An unusual case of resistant hyponatraemia in a patient with a large sellar tumour.
C Feeney, A DeSilva, O Chaudhri, E Hatfield, K Meeran
Department of Endocrinology, Charing Cross and Hammersmith Hospitals, Imperial College Healthcare NHS Trust, London, W6 8RF
We present a case of a 29 year-old male from Ethiopia who presented on arrival to the UK with marked visual loss bilaterally, headache, systemic upset and significant hyponatraemia (115 mmol/L). MRI brain imaging demonstrated a large, lobulated, sellar and suprasellar mass, elevating the floor of the 3rd ventricle and compressing the optic chiasm. Pituitary profile on admission was as follows: FSH <0.5 IU/L, LH 0.1 IU/L, testosterone 0.9 nmol/L, TSH 0.66 mU/L, T4 6.8 pmol/L, ACTH 13 ng/L, IGF1 6.7 nmol/L, prolactin 90mU/L. A random evening cortisol was 406 nmol/L. Plasma osmolality was 242 pOsmol/kg paired with a urine osmolality of 601pOsmol/kg. Hydrocortisone (50mg qds) and thyroxine (50 µg od) was commenced prior to transfer to the neurosurgical centre at Charing Cross Hospital.

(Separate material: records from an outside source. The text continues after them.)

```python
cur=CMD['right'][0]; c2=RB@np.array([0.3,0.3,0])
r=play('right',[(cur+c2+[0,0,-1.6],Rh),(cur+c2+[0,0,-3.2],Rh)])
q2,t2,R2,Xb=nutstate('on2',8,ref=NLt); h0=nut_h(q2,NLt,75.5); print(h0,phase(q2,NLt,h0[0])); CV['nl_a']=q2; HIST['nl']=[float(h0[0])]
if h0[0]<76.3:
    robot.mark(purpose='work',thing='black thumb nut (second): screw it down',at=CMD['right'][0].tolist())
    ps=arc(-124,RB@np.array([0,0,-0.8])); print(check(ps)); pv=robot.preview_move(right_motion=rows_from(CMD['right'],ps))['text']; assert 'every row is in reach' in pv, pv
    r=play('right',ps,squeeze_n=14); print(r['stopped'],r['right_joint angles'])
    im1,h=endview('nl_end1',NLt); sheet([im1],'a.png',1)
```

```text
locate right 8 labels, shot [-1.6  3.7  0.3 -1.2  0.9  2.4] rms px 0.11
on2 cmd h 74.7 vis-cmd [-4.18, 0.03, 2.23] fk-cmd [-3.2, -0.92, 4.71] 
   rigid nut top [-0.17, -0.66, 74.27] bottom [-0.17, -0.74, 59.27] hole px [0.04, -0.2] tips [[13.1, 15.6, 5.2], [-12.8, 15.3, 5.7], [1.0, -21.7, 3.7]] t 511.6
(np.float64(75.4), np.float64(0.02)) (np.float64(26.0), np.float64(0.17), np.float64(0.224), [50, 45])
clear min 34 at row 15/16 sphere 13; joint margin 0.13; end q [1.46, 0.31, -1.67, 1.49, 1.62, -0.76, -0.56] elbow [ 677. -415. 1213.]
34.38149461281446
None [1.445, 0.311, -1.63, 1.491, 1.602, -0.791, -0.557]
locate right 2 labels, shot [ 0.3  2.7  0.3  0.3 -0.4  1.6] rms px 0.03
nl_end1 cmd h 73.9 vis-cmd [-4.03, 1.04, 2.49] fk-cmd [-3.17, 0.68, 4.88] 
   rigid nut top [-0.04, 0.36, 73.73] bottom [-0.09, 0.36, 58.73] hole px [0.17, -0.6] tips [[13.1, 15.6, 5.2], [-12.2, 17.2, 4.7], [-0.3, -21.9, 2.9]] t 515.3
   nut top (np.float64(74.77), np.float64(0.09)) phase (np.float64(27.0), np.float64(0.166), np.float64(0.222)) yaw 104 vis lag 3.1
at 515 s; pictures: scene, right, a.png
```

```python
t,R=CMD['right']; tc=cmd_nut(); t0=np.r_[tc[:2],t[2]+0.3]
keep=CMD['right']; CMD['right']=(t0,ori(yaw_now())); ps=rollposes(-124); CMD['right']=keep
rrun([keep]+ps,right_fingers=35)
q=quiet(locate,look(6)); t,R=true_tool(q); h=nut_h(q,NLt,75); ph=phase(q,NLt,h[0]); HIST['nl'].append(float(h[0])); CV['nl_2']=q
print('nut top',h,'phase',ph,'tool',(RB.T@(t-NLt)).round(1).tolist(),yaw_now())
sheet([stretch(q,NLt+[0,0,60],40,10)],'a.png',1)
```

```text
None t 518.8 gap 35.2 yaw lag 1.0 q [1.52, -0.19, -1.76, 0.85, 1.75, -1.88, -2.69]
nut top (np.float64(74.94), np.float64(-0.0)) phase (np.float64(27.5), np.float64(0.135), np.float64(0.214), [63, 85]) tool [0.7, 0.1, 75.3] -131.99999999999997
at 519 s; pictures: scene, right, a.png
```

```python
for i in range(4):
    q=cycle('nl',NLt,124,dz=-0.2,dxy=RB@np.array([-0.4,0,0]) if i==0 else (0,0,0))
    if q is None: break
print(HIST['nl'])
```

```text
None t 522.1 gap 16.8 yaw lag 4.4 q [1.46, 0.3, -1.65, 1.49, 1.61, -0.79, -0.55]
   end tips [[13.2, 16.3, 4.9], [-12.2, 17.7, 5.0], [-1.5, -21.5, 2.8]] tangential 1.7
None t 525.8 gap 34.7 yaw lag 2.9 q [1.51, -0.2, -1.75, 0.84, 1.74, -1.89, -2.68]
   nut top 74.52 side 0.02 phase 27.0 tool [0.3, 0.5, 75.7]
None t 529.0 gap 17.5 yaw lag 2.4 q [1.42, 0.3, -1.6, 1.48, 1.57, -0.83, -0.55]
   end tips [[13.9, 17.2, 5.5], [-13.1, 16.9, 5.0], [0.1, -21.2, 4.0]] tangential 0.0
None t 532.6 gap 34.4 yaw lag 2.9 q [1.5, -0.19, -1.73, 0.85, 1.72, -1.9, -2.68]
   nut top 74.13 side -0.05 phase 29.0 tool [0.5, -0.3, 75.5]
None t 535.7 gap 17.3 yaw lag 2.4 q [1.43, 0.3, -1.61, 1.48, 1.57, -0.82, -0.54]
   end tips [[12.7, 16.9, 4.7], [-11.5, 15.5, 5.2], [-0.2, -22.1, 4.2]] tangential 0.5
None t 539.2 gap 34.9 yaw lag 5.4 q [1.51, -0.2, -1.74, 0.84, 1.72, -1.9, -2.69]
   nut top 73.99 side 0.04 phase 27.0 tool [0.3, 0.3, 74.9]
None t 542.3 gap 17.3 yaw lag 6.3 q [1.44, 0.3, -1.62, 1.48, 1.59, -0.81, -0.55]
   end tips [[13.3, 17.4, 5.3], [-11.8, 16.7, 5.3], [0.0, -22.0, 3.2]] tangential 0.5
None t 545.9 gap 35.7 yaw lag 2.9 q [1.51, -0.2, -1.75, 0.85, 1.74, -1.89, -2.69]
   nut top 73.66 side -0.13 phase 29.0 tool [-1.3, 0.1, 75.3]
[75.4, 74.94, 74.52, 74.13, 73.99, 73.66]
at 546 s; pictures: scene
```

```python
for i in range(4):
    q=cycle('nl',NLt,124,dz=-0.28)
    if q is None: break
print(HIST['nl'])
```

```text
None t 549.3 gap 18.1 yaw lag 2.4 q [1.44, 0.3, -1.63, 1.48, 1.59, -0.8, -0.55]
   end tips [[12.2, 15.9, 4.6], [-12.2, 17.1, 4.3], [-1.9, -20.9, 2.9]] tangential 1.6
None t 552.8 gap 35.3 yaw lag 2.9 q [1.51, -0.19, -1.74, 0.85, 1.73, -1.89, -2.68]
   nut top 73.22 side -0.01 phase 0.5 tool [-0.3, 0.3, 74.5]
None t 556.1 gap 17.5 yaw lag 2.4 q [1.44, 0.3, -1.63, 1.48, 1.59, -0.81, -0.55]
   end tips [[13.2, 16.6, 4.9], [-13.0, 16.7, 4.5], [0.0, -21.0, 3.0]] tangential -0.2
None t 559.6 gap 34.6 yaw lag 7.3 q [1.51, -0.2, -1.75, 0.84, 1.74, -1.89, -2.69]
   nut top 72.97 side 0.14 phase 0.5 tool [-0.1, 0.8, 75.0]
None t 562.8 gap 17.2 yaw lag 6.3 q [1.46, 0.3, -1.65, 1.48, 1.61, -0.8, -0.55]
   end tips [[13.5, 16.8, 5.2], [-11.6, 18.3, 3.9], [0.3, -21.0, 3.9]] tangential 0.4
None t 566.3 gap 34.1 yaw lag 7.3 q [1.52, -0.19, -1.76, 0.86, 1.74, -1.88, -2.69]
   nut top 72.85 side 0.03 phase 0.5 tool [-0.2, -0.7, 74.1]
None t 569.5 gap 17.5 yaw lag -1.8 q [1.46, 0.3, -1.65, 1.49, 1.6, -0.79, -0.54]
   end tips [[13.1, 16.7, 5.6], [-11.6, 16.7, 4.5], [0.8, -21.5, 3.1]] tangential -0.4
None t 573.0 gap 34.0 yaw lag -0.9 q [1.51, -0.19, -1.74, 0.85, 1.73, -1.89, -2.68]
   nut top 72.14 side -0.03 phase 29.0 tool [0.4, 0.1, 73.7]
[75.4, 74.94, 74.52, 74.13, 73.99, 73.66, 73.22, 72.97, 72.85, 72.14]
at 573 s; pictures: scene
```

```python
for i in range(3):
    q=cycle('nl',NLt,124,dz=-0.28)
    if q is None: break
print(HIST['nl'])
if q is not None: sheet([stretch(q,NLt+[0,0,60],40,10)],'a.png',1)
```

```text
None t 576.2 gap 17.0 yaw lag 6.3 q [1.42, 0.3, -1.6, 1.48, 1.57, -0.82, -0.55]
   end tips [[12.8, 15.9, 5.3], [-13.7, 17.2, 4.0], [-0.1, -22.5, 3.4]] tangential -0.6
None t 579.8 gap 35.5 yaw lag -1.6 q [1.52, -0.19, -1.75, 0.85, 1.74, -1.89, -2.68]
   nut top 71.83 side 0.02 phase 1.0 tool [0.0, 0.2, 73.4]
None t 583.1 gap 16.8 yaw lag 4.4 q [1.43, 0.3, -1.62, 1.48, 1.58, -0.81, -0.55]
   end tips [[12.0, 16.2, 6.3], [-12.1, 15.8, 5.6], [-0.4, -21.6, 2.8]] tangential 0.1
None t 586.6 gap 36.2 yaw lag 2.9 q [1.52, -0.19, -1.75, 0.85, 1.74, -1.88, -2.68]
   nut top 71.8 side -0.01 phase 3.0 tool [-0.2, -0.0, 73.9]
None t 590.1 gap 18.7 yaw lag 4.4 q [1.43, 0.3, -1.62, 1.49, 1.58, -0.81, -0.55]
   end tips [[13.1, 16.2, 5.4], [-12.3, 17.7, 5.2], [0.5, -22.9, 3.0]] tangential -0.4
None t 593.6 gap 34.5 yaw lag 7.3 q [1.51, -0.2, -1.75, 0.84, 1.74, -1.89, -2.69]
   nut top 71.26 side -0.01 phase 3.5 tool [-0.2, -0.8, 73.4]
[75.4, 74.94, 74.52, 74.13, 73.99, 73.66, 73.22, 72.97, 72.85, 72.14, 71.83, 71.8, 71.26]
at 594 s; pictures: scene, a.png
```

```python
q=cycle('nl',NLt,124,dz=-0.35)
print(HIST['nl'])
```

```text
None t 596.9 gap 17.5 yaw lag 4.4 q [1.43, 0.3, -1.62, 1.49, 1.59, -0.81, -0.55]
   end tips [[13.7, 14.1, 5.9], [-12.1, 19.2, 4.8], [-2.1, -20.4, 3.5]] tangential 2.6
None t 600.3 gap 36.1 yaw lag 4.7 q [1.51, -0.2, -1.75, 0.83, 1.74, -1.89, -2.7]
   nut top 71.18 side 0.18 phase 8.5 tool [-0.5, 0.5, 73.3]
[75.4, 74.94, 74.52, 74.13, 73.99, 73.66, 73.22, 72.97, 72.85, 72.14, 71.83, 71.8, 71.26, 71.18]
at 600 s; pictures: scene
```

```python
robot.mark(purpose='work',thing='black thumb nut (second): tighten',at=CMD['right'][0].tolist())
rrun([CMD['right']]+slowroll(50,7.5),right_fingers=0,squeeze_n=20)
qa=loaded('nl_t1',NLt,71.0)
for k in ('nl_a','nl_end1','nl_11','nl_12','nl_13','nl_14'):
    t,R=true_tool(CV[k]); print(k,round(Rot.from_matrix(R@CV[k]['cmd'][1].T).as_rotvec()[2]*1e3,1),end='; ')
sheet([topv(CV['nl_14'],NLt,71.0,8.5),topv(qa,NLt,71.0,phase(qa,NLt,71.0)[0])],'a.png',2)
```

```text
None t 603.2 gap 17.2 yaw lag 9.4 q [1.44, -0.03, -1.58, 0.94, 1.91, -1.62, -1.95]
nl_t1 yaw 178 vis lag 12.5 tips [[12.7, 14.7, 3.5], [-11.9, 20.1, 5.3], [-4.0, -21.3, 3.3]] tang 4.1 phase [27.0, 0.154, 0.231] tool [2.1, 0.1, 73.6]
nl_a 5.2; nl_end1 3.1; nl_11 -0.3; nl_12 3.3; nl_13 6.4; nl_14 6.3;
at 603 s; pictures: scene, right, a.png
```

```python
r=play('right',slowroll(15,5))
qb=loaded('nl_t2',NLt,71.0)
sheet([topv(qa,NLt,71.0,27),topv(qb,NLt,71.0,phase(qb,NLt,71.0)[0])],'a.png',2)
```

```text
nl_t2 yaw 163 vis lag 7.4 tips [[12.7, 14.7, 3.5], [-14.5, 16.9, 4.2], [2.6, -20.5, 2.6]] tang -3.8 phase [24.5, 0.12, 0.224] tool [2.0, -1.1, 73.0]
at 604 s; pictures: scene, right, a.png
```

On admission, repeat biochemistry was as follows: Na 122 mmol/L, serum osmolality 245 pOsmol/kg, urine osmolality 527 pOsmol/kg, urine sodium 158 mmol/L. The patient was assessed as being euvolaemic and so assigned a provisional diagnosis of SIADH. Fluid restriction to 500mls oral intake/24hrs for 5 days failed to make any improvement on plasma sodium levels and initially worsened them. Despite this, the patient continued to make relatively large volumes of urine (1l-3.5l/24hrs) with sodium concentrations consistently over 100 mmol/L. A hypovolaemic state ensued which widened the differential diagnosis to include cerebral salt wasting syndrome (CSWS). Salt depletion was initially replenished using isotonic saline (0.9%), but later required hypertonic saline (1.8%), oral sodium and fludrocortisone to augment sodium levels to a maximum level of 128 mmol/L prior to surgery.
The patient underwent a transphenoidal resection of the mass followed by a debulking procedure via craniotomy one week later. Histology demonstrated a sellar neuroblastoma. 4 months post neurosurgery and radiotherapy, plasma sodium levels have improved (latest 132 mmol/L) but urine osmolalities are still high (latest 669 pOsmol/kg).
CSWS is a recognised, but debated, clinical entity distinguishable from cranial SIADH on the basis of a reduced plasma volume. Hypovolaemia in this case, as evidenced by ongoing negative fluid balance, combined with marked renal salt loss lead us to designate a diagnosis of CSWS.